Saturday, November 26, 2016

politics of compassion

Where is Jesus? Where might you meet him in a new way this Advent season?

Jesus, Marcus Borg tells us, practiced a politics of compassion. (Meeting Jesus Again for the First Time, 1994) That is, his actions proclaimed a reign of God based on feeling for, and feeling with, others. It was not isolated, private piety - spirituality without religion - it was a belief system centered in the compassion of God.

Be compassionate just as your Father in heaven is compassionate. (Luke 6:36)

Jesus, seeing a man with an affliction, was moved with compassion. In his own guts he felt the other’s need.

This is in contrast to the prevailing establishment and alternative politics of the day. Sadducees and Temple authorities, Pharisees and Essene communities, operated within a purity system. Your goal, in this life and for the next, was to be pure.

Purer than tax collectors, sinners and the like: women, Samaritans, Roman soldiers, … the ill … the blind …

Compare that attitude to:

“The Spirit of the Lord is upon me.” (Isaiah 61:1, Luke 4:18)

“Where were you when we welcomed you?” (Matthew 25:40)

Jesus breaks the rules - of the purity regime.

He touches, and heals, lepers, the blind, a woman having an issue of blood (Luke 8:43), … even the dead. (Talitha koum.” Mark 5:41)

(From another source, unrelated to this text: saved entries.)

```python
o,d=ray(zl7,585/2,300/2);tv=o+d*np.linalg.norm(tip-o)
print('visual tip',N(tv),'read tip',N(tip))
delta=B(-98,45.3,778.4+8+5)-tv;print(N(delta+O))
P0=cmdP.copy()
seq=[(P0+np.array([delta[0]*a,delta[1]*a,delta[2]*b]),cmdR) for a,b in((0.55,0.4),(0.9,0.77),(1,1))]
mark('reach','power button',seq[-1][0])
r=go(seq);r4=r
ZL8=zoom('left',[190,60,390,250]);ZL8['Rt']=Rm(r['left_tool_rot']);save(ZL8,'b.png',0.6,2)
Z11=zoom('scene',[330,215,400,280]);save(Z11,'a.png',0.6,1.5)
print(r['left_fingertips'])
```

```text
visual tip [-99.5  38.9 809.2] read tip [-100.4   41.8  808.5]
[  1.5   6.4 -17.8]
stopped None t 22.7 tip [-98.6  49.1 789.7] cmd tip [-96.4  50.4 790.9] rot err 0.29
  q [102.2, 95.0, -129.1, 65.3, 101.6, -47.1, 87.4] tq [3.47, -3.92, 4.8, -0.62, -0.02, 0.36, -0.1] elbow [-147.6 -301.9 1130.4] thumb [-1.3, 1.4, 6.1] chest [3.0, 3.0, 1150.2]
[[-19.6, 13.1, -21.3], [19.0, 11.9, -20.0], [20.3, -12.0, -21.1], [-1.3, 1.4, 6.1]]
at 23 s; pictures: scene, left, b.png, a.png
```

Jesus in his day practice a politics of compassion over against the purity system. He broke down the walls of us/them. (see Jonathan Sacks, Not in God's Name: Confronting Religious Violence, 2015) He found common ground on the hill - of Golgotha. He welcomed - the stranger (cf. Teresa of Calcutta), he stood up for the oppressed (cf. Janani Luwum), he embraced and succoured the ill (cf. Francis of Assisi), and he led his followers in a great feast, a thanksgiving meal for all comers (that we celebrate weekly as the Eucharist).

When Jesus healed someone, he healed them and he also performed a symbolic, subversive act, overturning the dominant paradigm. So in our day how can we act and move, practically and symbolically, to proclaim the true reign of peace that is already come into being and yet is not forcing its way upon people. How can we establish outposts of compassion in an indifferent world?

Where is Jesus?

Advent is a season of expectation, of joyous anticipation, and of preparation, for the coming of Jesus. Who are we expecting? The divine Son of Man? The human hero the Son of God? Where do we expect to meet him? How will we greet him? Will he come to us as conquering hero, freeing us from oppression and anxiety? Will he come to us as Savior, suffering servant and healer? We have our expectations of who the Christ will be and how we will see him.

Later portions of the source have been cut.